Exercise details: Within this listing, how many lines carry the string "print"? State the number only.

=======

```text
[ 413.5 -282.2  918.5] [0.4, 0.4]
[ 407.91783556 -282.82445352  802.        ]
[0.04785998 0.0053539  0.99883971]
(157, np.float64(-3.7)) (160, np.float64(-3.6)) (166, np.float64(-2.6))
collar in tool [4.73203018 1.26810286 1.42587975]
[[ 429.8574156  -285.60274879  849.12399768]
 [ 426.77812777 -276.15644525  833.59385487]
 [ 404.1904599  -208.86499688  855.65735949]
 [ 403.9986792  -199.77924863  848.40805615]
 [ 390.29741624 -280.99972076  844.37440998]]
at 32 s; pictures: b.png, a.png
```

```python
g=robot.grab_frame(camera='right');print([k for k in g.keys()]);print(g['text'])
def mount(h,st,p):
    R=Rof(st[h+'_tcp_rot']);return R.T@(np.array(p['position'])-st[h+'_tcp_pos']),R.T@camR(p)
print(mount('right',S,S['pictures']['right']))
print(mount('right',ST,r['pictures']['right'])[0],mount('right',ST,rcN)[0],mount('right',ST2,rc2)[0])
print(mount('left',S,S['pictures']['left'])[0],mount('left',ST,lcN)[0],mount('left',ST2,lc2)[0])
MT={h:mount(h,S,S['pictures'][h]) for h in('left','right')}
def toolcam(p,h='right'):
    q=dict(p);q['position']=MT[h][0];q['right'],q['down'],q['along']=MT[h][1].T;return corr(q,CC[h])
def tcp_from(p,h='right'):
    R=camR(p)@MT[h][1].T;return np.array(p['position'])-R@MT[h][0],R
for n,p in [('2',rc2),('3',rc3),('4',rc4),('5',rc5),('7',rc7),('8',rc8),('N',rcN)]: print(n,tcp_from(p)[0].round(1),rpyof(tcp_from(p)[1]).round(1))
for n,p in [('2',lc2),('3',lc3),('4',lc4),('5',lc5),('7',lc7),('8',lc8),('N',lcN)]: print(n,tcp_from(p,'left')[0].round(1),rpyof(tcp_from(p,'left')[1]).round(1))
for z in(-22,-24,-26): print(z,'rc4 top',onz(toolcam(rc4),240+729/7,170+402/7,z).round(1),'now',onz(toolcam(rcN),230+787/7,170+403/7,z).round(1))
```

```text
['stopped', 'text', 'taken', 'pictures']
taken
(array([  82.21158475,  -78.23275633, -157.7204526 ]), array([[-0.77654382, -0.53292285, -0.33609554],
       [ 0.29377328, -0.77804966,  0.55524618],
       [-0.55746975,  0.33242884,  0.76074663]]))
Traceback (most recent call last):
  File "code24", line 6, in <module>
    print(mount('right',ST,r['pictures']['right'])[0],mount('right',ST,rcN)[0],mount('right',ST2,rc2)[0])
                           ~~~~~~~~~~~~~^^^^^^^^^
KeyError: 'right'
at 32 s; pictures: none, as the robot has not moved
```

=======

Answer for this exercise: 8